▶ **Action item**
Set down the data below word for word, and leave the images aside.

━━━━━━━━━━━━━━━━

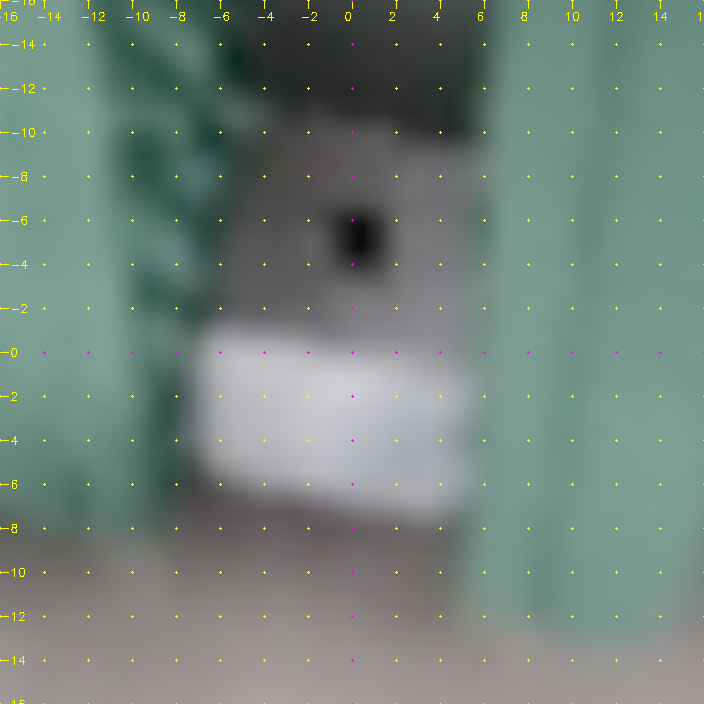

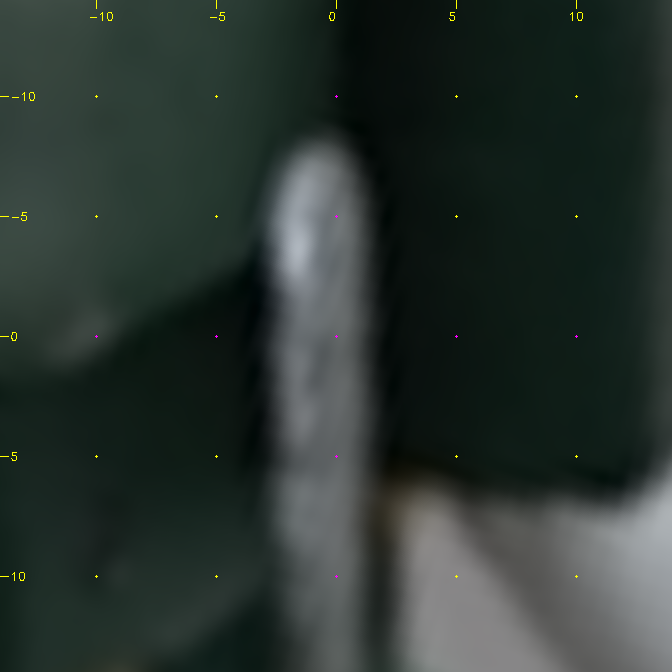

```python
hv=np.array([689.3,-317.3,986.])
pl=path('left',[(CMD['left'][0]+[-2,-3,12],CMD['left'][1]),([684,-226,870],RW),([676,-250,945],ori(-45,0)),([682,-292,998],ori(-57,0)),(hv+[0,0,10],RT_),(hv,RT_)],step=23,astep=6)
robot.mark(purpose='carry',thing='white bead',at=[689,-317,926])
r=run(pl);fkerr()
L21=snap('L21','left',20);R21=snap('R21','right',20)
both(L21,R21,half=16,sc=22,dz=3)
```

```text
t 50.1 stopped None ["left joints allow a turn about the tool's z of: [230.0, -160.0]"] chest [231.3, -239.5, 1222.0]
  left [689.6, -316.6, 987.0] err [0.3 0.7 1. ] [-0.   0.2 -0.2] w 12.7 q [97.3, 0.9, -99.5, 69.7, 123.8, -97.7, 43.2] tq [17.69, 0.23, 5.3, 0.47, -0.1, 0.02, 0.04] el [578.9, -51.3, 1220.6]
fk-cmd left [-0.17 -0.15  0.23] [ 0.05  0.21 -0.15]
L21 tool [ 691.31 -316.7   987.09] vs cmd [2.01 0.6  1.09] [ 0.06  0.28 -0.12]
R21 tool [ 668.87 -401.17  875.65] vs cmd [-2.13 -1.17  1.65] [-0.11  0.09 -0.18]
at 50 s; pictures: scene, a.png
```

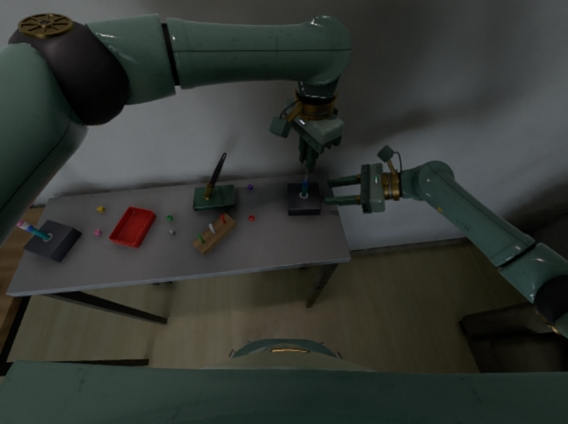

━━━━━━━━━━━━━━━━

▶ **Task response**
```python
hv=np.array([689.3,-317.3,986.])
pl=path('left',[(CMD['left'][0]+[-2,-3,12],CMD['left'][1]),([684,-226,870],RW),([676,-250,945],ori(-45,0)),([682,-292,998],ori(-57,0)),(hv+[0,0,10],RT_),(hv,RT_)],step=23,astep=6)
robot.mark(purpose='carry',thing='white bead',at=[689,-317,926])
r=run(pl);fkerr()
L21=snap('L21','left',20);R21=snap('R21','right',20)
both(L21,R21,half=16,sc=22,dz=3)
```

```text
t 50.1 stopped None ["left joints allow a turn about the tool's z of: [230.0, -160.0]"] chest [231.3, -239.5, 1222.0]
  left [689.6, -316.6, 987.0] err [0.3 0.7 1. ] [-0.   0.2 -0.2] w 12.7 q [97.3, 0.9, -99.5, 69.7, 123.8, -97.7, 43.2] tq [17.69, 0.23, 5.3, 0.47, -0.1, 0.02, 0.04] el [578.9, -51.3, 1220.6]
fk-cmd left [-0.17 -0.15  0.23] [ 0.05  0.21 -0.15]
L21 tool [ 691.31 -316.7   987.09] vs cmd [2.01 0.6  1.09] [ 0.06  0.28 -0.12]
R21 tool [ 668.87 -401.17  875.65] vs cmd [-2.13 -1.17  1.65] [-0.11  0.09 -0.18]
at 50 s; pictures: scene, a.png
```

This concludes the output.